The Daring Baker’s October 2011 challenge was Povitica, hosted by Jenni (my cassoulet comrade) of The Gingered Whisk. Povitica is a traditional Eastern European Dessert Bread that is as lovely to look at as it is to eat!

Throughout the next day or two, as I exorcise the bitch in me, I will start adding text to this post.  Nice stuff..I promise.   I know, it doesn’t always have to be nice, but the last thing I want to do is type in characters, because the expletives could be rampant.  Can a thesaurus give me more suitable words for F%$^&%$%  &^%$%%?

Chocolate Walnut Povitica

The two poviticas you see are the traditional walnut from the challenge, and my creation, a pumpkin cheese pie povitica.  Yes, ‘pie’. I mixed ground cinnamon graham crackers into pumpkin, cream cheese, brown sugar, an egg and spices.  I did this because he filling needed a sponge of sorts since it would have been too runny by itself to spread on the dough.  The graham crackers not only thickened it, but added a ‘graham cracker crust’ flavor to it, like a pumpkin cheese pie filling in a graham cracker crust rolled into a rich, paper-thin, yeast dough.

Povitica (poh-vah-teet-sah) is an Eastern European bread that’s called a dying art, as in not many home bakers make it anymore because it’s a bit labor intensive. Well, a bit is an understatement. The dough has to be rolled super-duper thin…transparency thin –read the paper through it thin, LIKE strudel thin.  See the relationship?  I cannot do strudel dough either.I’m Eastern European and I can’t turn out an aesthetically pleasing Eastern European bread or pastry to save my life. I’ve been asked to make a babka for a friend.  Oh, boy. I’m not sure what it will end up looking like..but I’m pretty certain it won’t look like a babka. My Russian – Hungarian badge may be revoked soon.

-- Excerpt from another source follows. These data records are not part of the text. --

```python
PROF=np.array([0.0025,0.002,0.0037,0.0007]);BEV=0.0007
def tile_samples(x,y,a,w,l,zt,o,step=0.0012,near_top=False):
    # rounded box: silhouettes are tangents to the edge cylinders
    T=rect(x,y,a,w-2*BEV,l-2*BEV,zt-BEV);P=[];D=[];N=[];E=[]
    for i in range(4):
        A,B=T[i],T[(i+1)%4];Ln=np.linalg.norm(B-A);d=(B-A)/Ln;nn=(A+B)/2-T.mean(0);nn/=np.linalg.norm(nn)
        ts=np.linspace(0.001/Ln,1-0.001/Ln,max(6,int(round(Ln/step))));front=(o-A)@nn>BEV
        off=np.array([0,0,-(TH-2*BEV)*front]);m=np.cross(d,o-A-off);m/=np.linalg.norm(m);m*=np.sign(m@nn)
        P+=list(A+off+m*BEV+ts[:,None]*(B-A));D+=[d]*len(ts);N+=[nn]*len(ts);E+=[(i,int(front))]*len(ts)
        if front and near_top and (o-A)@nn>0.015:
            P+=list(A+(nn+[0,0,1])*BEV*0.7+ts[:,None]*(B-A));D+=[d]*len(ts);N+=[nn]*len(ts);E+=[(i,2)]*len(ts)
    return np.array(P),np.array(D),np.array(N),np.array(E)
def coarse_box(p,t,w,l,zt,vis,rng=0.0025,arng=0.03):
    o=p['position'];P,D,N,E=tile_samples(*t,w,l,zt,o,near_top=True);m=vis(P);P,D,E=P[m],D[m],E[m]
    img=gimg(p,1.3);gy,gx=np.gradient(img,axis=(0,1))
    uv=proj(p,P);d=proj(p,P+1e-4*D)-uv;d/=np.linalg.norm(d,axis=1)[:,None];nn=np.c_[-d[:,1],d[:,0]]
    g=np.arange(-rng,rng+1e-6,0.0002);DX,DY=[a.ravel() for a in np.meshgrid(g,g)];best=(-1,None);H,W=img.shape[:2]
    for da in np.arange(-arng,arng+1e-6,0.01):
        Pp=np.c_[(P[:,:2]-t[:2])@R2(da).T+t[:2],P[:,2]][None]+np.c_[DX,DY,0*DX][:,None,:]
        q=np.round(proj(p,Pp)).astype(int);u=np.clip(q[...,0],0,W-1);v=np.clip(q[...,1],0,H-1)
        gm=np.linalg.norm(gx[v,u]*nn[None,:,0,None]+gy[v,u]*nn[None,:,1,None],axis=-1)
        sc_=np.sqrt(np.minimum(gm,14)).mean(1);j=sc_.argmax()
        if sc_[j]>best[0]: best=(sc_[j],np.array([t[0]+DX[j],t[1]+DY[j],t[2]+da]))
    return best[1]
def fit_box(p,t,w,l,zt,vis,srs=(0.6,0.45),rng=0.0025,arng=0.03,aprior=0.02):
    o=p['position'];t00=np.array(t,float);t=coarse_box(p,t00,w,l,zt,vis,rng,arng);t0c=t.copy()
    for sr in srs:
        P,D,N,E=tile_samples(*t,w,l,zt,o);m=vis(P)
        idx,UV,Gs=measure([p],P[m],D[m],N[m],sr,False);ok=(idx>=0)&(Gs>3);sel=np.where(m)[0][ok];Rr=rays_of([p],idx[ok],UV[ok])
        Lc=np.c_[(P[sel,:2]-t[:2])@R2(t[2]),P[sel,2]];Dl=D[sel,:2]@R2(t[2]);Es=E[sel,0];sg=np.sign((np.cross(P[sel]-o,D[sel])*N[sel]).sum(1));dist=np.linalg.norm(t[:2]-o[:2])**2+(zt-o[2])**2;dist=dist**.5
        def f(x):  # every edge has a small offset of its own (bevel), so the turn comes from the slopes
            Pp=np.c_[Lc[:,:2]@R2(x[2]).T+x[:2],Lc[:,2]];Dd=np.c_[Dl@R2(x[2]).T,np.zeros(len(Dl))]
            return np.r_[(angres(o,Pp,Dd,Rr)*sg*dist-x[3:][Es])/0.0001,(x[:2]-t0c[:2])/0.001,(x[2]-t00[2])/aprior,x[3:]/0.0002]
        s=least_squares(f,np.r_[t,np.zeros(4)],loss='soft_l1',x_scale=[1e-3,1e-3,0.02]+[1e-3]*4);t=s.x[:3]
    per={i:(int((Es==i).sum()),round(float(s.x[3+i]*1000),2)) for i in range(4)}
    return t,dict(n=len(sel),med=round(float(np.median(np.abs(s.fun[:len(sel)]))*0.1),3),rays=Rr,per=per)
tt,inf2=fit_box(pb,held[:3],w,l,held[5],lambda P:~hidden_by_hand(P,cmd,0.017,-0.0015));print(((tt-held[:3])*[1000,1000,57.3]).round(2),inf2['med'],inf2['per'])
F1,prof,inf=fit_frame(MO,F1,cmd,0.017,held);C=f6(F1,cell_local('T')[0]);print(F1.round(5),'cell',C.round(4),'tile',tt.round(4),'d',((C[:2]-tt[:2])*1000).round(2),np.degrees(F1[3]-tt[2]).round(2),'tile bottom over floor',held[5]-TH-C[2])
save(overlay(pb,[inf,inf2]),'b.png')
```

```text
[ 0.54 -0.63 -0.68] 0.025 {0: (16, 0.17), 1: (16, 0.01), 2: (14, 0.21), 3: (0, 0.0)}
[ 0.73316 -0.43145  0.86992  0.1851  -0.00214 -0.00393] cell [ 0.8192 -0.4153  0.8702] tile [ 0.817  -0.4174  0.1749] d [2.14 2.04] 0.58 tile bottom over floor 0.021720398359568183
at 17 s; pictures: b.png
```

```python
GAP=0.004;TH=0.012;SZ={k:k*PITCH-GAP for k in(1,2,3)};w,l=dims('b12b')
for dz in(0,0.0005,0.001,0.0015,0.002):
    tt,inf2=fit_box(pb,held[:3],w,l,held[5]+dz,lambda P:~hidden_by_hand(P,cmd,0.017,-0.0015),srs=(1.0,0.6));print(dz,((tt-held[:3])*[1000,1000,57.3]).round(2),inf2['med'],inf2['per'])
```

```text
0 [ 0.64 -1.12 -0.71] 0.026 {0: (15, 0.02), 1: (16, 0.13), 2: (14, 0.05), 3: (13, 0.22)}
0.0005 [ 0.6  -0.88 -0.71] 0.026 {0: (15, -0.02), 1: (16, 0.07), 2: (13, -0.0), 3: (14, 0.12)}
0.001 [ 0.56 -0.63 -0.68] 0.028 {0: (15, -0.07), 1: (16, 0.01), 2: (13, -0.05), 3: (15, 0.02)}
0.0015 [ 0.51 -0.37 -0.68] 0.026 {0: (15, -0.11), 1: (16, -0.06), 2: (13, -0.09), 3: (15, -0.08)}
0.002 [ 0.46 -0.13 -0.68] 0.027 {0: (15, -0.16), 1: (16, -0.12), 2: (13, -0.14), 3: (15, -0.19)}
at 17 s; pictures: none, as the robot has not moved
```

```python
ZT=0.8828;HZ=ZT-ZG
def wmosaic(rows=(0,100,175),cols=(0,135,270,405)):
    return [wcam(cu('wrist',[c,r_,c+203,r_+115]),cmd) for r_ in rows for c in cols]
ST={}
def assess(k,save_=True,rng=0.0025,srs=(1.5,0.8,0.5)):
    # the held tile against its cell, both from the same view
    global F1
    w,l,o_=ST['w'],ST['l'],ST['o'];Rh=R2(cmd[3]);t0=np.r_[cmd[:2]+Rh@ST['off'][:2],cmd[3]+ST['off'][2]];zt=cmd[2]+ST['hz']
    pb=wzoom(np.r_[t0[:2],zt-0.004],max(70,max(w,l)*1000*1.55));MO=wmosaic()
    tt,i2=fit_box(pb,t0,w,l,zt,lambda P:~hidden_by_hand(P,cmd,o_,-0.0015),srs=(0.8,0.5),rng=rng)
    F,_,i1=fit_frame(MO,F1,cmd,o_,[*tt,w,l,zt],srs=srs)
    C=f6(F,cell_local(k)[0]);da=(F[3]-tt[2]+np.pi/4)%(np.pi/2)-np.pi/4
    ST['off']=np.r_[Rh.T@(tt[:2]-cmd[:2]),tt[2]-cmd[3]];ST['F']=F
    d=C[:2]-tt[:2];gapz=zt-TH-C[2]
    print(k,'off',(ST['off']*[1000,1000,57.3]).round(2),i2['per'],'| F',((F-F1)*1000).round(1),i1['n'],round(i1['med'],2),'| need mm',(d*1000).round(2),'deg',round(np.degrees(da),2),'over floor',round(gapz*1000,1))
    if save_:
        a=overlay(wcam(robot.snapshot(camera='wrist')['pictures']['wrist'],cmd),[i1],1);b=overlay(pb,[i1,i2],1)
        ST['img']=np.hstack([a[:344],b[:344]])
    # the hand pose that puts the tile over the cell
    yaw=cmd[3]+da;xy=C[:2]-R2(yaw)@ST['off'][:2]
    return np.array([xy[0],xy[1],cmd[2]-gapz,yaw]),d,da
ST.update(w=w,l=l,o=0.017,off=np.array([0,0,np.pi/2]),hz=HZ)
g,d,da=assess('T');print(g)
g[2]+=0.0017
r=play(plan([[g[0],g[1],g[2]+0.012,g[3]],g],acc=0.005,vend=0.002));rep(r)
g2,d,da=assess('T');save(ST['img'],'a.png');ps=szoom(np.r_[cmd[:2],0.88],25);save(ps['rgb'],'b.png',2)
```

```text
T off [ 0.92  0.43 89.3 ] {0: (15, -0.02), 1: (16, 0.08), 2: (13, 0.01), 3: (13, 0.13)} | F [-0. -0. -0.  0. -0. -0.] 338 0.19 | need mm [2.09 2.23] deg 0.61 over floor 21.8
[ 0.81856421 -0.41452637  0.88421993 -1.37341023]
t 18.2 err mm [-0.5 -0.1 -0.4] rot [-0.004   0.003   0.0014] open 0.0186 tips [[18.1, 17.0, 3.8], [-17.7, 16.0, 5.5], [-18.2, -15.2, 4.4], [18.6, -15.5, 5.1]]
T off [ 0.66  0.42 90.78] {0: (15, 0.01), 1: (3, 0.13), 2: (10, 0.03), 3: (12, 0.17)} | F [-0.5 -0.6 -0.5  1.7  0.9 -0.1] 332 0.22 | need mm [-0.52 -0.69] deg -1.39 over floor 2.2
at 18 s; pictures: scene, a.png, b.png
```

Having said all that, the dough is not even the hardest part.  The traditional walnut filling spread on this paper-thin dough IS.  This stuff is as thick as old honey.  We were told we could add milk to thin it once it cooled.

I added milk, and stirred.

Added more milk, and stirred.

Forget it, it was a sponge, a ravenous brown blob that literally soaked up all the milk with nary a change in viscosity.  I gave up and dumped scoops of it all over the delicate dough to cover as much ‘land’ as possible..and then it took me 45 minutes spread.  Yes, 45 freakin’ minutes.

To all those who took part in the challenge, how did you spread this stuff without ripping the dough?  My dough was elastic and perfectly thin, BUT, it lifted and tore on as I tried to spread the thick walnut filling. By the time I finished and started to roll, the holes were sticking to the floured sheet, so I couldn’t pull up the sheet and roll it using the sheet – like this video shows .   Below is what the ropes of long dough looked like in my bread pans.  I used the S-shaped method shown in the video for these two,  but by the time I finally got them into the pan, they were torn C’s that sunk into each other with a tired moan.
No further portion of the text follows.